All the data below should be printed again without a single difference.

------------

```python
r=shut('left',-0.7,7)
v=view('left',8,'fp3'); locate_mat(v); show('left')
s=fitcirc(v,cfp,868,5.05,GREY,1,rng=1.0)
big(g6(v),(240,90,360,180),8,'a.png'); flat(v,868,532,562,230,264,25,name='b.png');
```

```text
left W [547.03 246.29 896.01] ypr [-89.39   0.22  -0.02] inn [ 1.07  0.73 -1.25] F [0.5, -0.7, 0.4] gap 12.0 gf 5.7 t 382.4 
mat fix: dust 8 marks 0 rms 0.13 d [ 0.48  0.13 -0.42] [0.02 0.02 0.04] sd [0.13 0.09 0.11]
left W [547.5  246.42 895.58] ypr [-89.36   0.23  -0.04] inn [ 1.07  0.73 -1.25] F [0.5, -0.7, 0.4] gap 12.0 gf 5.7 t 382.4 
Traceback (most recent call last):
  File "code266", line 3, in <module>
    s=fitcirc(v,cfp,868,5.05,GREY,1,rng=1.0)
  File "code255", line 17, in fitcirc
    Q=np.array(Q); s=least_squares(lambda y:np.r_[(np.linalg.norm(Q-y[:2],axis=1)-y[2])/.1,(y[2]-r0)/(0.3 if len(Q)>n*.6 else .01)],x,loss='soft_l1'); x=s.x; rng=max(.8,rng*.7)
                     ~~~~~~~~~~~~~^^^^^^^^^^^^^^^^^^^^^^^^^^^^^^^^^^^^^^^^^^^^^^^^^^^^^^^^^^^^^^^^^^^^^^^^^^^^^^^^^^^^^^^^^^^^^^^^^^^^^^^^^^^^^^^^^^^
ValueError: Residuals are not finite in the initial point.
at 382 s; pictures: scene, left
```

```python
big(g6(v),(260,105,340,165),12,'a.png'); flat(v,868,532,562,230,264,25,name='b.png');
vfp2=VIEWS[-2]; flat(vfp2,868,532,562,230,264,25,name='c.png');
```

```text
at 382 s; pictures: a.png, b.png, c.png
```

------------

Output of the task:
```python
r=shut('left',-0.7,7)
v=view('left',8,'fp3'); locate_mat(v); show('left')
s=fitcirc(v,cfp,868,5.05,GREY,1,rng=1.0)
big(g6(v),(240,90,360,180),8,'a.png'); flat(v,868,532,562,230,264,25,name='b.png');
```

```text
left W [547.03 246.29 896.01] ypr [-89.39   0.22  -0.02] inn [ 1.07  0.73 -1.25] F [0.5, -0.7, 0.4] gap 12.0 gf 5.7 t 382.4 
mat fix: dust 8 marks 0 rms 0.13 d [ 0.48  0.13 -0.42] [0.02 0.02 0.04] sd [0.13 0.09 0.11]
left W [547.5  246.42 895.58] ypr [-89.36   0.23  -0.04] inn [ 1.07  0.73 -1.25] F [0.5, -0.7, 0.4] gap 12.0 gf 5.7 t 382.4 
Traceback (most recent call last):
  File "code266", line 3, in <module>
    s=fitcirc(v,cfp,868,5.05,GREY,1,rng=1.0)
  File "code255", line 17, in fitcirc
    Q=np.array(Q); s=least_squares(lambda y:np.r_[(np.linalg.norm(Q-y[:2],axis=1)-y[2])/.1,(y[2]-r0)/(0.3 if len(Q)>n*.6 else .01)],x,loss='soft_l1'); x=s.x; rng=max(.8,rng*.7)
                     ~~~~~~~~~~~~~^^^^^^^^^^^^^^^^^^^^^^^^^^^^^^^^^^^^^^^^^^^^^^^^^^^^^^^^^^^^^^^^^^^^^^^^^^^^^^^^^^^^^^^^^^^^^^^^^^^^^^^^^^^^^^^^^^^
ValueError: Residuals are not finite in the initial point.
at 382 s; pictures: scene, left
```

```python
big(g6(v),(260,105,340,165),12,'a.png'); flat(v,868,532,562,230,264,25,name='b.png');
vfp2=VIEWS[-2]; flat(vfp2,868,532,562,230,264,25,name='c.png');
```

```text
at 382 s; pictures: a.png, b.png, c.png
```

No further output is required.